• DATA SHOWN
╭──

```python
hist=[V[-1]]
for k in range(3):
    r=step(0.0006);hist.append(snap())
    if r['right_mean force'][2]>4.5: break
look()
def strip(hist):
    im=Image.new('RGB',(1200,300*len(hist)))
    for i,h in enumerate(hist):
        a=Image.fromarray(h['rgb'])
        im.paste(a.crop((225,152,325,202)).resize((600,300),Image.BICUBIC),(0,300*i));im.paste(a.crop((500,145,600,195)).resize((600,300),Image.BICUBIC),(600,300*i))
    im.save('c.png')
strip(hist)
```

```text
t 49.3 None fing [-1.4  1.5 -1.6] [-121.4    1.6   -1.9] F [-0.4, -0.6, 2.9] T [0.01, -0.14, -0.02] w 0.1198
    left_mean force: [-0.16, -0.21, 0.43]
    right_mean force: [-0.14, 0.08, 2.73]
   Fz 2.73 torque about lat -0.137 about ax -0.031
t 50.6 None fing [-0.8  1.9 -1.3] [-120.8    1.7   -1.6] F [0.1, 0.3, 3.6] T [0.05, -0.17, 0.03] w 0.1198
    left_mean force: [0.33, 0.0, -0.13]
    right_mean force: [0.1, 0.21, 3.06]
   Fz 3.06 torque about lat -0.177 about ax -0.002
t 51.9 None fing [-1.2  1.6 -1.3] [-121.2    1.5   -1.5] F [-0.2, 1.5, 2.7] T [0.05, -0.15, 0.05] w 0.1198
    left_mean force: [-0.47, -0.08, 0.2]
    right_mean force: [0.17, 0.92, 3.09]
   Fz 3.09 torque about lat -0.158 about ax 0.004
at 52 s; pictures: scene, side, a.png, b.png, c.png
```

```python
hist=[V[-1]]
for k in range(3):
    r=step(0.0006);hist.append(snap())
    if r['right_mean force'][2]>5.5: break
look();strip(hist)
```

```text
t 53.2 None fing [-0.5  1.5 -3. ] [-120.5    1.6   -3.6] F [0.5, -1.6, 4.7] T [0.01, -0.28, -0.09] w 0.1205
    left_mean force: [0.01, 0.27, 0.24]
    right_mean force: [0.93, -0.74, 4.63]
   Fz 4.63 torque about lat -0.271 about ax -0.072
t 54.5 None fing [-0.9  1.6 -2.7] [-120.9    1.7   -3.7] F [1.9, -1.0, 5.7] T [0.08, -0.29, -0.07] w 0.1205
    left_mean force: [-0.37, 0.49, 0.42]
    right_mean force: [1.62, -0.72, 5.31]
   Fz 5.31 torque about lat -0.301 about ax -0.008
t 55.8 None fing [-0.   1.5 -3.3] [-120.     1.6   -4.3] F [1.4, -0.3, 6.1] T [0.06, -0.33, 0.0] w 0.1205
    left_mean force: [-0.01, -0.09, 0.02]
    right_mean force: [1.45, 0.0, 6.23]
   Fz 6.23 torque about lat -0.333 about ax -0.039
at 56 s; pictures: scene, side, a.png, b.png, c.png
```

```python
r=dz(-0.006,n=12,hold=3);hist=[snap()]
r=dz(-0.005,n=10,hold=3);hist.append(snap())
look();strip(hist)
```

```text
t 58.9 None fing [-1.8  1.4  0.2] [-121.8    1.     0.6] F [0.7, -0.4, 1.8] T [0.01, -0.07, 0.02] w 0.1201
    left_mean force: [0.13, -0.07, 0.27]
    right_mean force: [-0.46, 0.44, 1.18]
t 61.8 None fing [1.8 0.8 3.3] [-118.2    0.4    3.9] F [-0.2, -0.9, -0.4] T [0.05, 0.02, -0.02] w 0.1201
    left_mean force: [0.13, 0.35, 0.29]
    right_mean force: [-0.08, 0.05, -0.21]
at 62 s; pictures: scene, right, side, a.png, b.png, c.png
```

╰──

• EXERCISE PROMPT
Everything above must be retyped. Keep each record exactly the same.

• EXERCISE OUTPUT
```python
hist=[V[-1]]
for k in range(3):
    r=step(0.0006);hist.append(snap())
    if r['right_mean force'][2]>4.5: break
look()
def strip(hist):
    im=Image.new('RGB',(1200,300*len(hist)))
    for i,h in enumerate(hist):
        a=Image.fromarray(h['rgb'])
        im.paste(a.crop((225,152,325,202)).resize((600,300),Image.BICUBIC),(0,300*i));im.paste(a.crop((500,145,600,195)).resize((600,300),Image.BICUBIC),(600,300*i))
    im.save('c.png')
strip(hist)
```

```text
t 49.3 None fing [-1.4  1.5 -1.6] [-121.4    1.6   -1.9] F [-0.4, -0.6, 2.9] T [0.01, -0.14, -0.02] w 0.1198
    left_mean force: [-0.16, -0.21, 0.43]
    right_mean force: [-0.14, 0.08, 2.73]
   Fz 2.73 torque about lat -0.137 about ax -0.031
t 50.6 None fing [-0.8  1.9 -1.3] [-120.8    1.7   -1.6] F [0.1, 0.3, 3.6] T [0.05, -0.17, 0.03] w 0.1198
    left_mean force: [0.33, 0.0, -0.13]
    right_mean force: [0.1, 0.21, 3.06]
   Fz 3.06 torque about lat -0.177 about ax -0.002
t 51.9 None fing [-1.2  1.6 -1.3] [-121.2    1.5   -1.5] F [-0.2, 1.5, 2.7] T [0.05, -0.15, 0.05] w 0.1198
    left_mean force: [-0.47, -0.08, 0.2]
    right_mean force: [0.17, 0.92, 3.09]
   Fz 3.09 torque about lat -0.158 about ax 0.004
at 52 s; pictures: scene, side, a.png, b.png, c.png
```

```python
hist=[V[-1]]
for k in range(3):
    r=step(0.0006);hist.append(snap())
    if r['right_mean force'][2]>5.5: break
look();strip(hist)
```

```text
t 53.2 None fing [-0.5  1.5 -3. ] [-120.5    1.6   -3.6] F [0.5, -1.6, 4.7] T [0.01, -0.28, -0.09] w 0.1205
    left_mean force: [0.01, 0.27, 0.24]
    right_mean force: [0.93, -0.74, 4.63]
   Fz 4.63 torque about lat -0.271 about ax -0.072
t 54.5 None fing [-0.9  1.6 -2.7] [-120.9    1.7   -3.7] F [1.9, -1.0, 5.7] T [0.08, -0.29, -0.07] w 0.1205
    left_mean force: [-0.37, 0.49, 0.42]
    right_mean force: [1.62, -0.72, 5.31]
   Fz 5.31 torque about lat -0.301 about ax -0.008
t 55.8 None fing [-0.   1.5 -3.3] [-120.     1.6   -4.3] F [1.4, -0.3, 6.1] T [0.06, -0.33, 0.0] w 0.1205
    left_mean force: [-0.01, -0.09, 0.02]
    right_mean force: [1.45, 0.0, 6.23]
   Fz 6.23 torque about lat -0.333 about ax -0.039
at 56 s; pictures: scene, side, a.png, b.png, c.png
```

```python
r=dz(-0.006,n=12,hold=3);hist=[snap()]
r=dz(-0.005,n=10,hold=3);hist.append(snap())
look();strip(hist)
```

```text
t 58.9 None fing [-1.8  1.4  0.2] [-121.8    1.     0.6] F [0.7, -0.4, 1.8] T [0.01, -0.07, 0.02] w 0.1201
    left_mean force: [0.13, -0.07, 0.27]
    right_mean force: [-0.46, 0.44, 1.18]
t 61.8 None fing [1.8 0.8 3.3] [-118.2    0.4    3.9] F [-0.2, -0.9, -0.4] T [0.05, 0.02, -0.02] w 0.1201
    left_mean force: [0.13, 0.35, 0.29]
    right_mean force: [-0.08, 0.05, -0.21]
at 62 s; pictures: scene, right, side, a.png, b.png, c.png
```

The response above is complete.